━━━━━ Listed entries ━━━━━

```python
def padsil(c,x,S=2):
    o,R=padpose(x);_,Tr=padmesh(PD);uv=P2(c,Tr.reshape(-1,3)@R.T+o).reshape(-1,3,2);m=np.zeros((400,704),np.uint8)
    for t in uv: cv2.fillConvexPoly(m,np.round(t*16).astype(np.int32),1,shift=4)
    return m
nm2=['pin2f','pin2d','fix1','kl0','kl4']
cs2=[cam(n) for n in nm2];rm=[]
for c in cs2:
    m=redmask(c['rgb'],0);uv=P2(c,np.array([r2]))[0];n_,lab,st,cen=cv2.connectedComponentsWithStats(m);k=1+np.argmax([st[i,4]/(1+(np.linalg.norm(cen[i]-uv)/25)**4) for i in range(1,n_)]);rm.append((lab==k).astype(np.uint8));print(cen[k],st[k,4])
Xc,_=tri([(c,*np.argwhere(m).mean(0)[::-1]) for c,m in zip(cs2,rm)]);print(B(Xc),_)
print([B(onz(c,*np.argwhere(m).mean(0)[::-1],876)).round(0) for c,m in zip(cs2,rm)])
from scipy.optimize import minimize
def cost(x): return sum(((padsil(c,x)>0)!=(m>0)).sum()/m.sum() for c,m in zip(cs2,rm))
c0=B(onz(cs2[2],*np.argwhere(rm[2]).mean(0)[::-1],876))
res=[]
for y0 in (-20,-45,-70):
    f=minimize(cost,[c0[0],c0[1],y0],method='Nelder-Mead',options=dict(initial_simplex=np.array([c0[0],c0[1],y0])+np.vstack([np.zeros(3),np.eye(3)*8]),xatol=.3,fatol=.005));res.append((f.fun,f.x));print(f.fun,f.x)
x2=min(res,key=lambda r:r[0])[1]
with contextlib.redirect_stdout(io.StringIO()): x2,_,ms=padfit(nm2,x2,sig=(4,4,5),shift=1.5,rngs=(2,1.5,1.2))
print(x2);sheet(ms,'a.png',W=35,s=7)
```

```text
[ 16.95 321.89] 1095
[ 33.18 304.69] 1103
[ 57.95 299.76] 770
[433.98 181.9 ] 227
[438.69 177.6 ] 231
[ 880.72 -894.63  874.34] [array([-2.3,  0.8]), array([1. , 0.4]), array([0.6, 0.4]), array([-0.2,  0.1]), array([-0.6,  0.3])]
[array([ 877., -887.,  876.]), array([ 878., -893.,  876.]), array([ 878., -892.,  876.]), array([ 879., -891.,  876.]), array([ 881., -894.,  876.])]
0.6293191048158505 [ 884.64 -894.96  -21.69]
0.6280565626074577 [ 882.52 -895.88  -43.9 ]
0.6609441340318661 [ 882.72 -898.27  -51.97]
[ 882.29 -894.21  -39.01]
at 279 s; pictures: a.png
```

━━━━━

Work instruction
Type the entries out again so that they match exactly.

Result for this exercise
```python
def padsil(c,x,S=2):
    o,R=padpose(x);_,Tr=padmesh(PD);uv=P2(c,Tr.reshape(-1,3)@R.T+o).reshape(-1,3,2);m=np.zeros((400,704),np.uint8)
    for t in uv: cv2.fillConvexPoly(m,np.round(t*16).astype(np.int32),1,shift=4)
    return m
nm2=['pin2f','pin2d','fix1','kl0','kl4']
cs2=[cam(n) for n in nm2];rm=[]
for c in cs2:
    m=redmask(c['rgb'],0);uv=P2(c,np.array([r2]))[0];n_,lab,st,cen=cv2.connectedComponentsWithStats(m);k=1+np.argmax([st[i,4]/(1+(np.linalg.norm(cen[i]-uv)/25)**4) for i in range(1,n_)]);rm.append((lab==k).astype(np.uint8));print(cen[k],st[k,4])
Xc,_=tri([(c,*np.argwhere(m).mean(0)[::-1]) for c,m in zip(cs2,rm)]);print(B(Xc),_)
print([B(onz(c,*np.argwhere(m).mean(0)[::-1],876)).round(0) for c,m in zip(cs2,rm)])
from scipy.optimize import minimize
def cost(x): return sum(((padsil(c,x)>0)!=(m>0)).sum()/m.sum() for c,m in zip(cs2,rm))
c0=B(onz(cs2[2],*np.argwhere(rm[2]).mean(0)[::-1],876))
res=[]
for y0 in (-20,-45,-70):
    f=minimize(cost,[c0[0],c0[1],y0],method='Nelder-Mead',options=dict(initial_simplex=np.array([c0[0],c0[1],y0])+np.vstack([np.zeros(3),np.eye(3)*8]),xatol=.3,fatol=.005));res.append((f.fun,f.x));print(f.fun,f.x)
x2=min(res,key=lambda r:r[0])[1]
with contextlib.redirect_stdout(io.StringIO()): x2,_,ms=padfit(nm2,x2,sig=(4,4,5),shift=1.5,rngs=(2,1.5,1.2))
print(x2);sheet(ms,'a.png',W=35,s=7)
```

```text
[ 16.95 321.89] 1095
[ 33.18 304.69] 1103
[ 57.95 299.76] 770
[433.98 181.9 ] 227
[438.69 177.6 ] 231
[ 880.72 -894.63  874.34] [array([-2.3,  0.8]), array([1. , 0.4]), array([0.6, 0.4]), array([-0.2,  0.1]), array([-0.6,  0.3])]
[array([ 877., -887.,  876.]), array([ 878., -893.,  876.]), array([ 878., -892.,  876.]), array([ 879., -891.,  876.]), array([ 881., -894.,  876.])]
0.6293191048158505 [ 884.64 -894.96  -21.69]
0.6280565626074577 [ 882.52 -895.88  -43.9 ]
0.6609441340318661 [ 882.72 -898.27  -51.97]
[ 882.29 -894.21  -39.01]
at 279 s; pictures: a.png
```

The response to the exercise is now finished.